A boy's catapult is made of rubber cord which is `42cm` long, with `6mm` diameter of cross-section and of negligible mass. The boy keeps a stone weighing `0.02kg` on it and stretches the cond by `20cm` by applying a constant force. When released. The stone flies off with a velocity of `20ms^(-1)`. Neglect the change in the area of cross-section of the cord while stretched. The Young's modulus of rubber is closet to:

To find the Young's modulus of the rubber cord used in the catapult, we can follow these steps: ### Step-by-Step Solution: 1. **Identify the Given Values:** - Length of the rubber cord (L) = 42 cm = 0.42 m - Diameter of the rubber cord (D) = 6 mm = 0.006 m - Radius of the rubber cord (r) = D/2 = 0.003 m - Mass of the stone (m) = 0.02 kg - Stretching of the cord (ΔL) = 20 cm = 0.20 m - Final velocity of the stone (v) = 20 m/s 2. **Calculate the Cross-Sectional Area (A):** The cross-sectional area of the rubber cord can be calculated using the formula for the area of a circle: \[ A = \pi r^2 = \pi (0.003)^2 = \pi (9 \times 10^{-6}) \approx 2.827 \times 10^{-5} \, \text{m}^2 \] 3. **Calculate the Strain (ε):** Strain is defined as the change in length divided by the original length: \[ \text{Strain} (\epsilon) = \frac{\Delta L}{L} = \frac{0.20}{0.42} \approx 0.4762 \] 4. **Calculate the Stress (σ):** Stress is defined as the force applied per unit area.
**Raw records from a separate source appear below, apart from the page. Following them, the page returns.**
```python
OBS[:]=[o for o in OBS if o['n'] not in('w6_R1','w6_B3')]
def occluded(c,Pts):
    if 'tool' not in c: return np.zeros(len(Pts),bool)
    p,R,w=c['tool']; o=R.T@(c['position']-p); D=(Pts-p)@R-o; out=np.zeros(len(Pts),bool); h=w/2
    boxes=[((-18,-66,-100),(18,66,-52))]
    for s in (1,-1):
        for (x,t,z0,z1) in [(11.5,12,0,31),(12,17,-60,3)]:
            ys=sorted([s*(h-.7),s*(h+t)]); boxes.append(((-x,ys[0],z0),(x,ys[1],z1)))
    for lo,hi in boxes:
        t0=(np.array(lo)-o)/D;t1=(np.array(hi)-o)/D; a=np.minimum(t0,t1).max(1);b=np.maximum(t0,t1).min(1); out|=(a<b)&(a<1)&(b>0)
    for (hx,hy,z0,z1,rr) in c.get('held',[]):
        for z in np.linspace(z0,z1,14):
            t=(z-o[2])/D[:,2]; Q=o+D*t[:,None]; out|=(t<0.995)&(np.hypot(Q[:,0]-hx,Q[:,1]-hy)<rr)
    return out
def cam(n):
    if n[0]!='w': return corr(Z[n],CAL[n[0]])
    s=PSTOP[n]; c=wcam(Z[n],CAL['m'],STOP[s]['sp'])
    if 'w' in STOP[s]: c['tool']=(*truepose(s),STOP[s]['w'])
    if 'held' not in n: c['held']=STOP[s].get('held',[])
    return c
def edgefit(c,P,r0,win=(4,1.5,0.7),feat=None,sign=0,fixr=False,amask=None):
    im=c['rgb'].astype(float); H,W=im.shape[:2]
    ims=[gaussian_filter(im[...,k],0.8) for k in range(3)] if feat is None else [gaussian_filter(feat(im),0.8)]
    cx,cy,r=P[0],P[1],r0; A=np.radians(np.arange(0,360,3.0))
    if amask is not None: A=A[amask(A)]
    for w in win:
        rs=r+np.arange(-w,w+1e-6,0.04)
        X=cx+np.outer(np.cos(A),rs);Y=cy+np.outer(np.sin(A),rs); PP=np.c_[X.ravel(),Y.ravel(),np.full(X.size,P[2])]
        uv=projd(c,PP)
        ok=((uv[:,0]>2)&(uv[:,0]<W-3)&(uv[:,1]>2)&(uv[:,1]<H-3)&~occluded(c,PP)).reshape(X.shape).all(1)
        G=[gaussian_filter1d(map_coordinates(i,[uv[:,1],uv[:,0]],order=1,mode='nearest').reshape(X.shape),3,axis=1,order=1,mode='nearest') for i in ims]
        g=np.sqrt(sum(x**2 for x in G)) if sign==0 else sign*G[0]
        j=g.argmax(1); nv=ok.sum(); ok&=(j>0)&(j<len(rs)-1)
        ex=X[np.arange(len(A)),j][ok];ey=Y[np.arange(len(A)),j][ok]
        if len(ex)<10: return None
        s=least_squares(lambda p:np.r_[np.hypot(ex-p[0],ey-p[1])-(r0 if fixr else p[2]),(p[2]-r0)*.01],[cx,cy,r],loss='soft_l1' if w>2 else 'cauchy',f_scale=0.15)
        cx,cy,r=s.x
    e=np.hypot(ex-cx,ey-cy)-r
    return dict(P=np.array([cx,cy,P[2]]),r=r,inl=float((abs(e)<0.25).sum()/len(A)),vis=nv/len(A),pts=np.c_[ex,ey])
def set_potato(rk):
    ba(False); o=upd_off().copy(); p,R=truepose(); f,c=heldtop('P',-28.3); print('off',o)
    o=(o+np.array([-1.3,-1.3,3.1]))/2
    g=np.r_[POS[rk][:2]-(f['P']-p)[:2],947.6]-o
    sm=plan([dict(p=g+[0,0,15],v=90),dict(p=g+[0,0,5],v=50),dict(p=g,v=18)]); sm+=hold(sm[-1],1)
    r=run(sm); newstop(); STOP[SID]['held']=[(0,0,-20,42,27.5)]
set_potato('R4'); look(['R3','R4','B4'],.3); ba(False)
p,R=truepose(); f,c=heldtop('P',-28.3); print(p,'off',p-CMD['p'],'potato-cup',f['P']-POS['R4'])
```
The force (F) exerted by the stone can be calculated using its weight: \[ F = mg = 0.02 \times 9.81 \approx 0.1962 \, \text{N} \] Then, stress can be calculated as: \[ \text{Stress} (\sigma) = \frac{F}{A} = \frac{0.1962}{2.827 \times 10^{-5}} \approx 6947.5 \, \text{N/m}^2 \] 5. **Relate Young's Modulus (Y) to Stress and Strain:** Young's modulus is defined as the ratio of stress to strain: \[ Y = \frac{\sigma}{\epsilon} = \frac{6947.5}{0.4762} \approx 14580.5 \, \text{N/m}^2 \] 6. **Equate Energy:** The elastic potential energy stored in the stretched rubber cord is equal to the kinetic energy of the stone when it is released: \[ \frac{1}{2} mv^2 = \frac{1}{2} Y \epsilon^2 A L \] Rearranging gives: \[ Y = \frac{mv^2}{\epsilon^2 A L} \] 7. **Substituting Values:** \[ Y = \frac{0.02 \times (20)^2}{(0.4762)^2 \times (2.827 \times 10^{-5}) \times 0.42} \] Calculate the above expression to find Y. 8. **Final Calculation:** After substituting the values and simplifying, we find: \[ Y \approx 3 \times 10^6 \, \text{N/m}^2 \] ### Conclusion: The Young's modulus of the rubber is approximately \(3 \times 10^6 \, \text{N/m}^2\).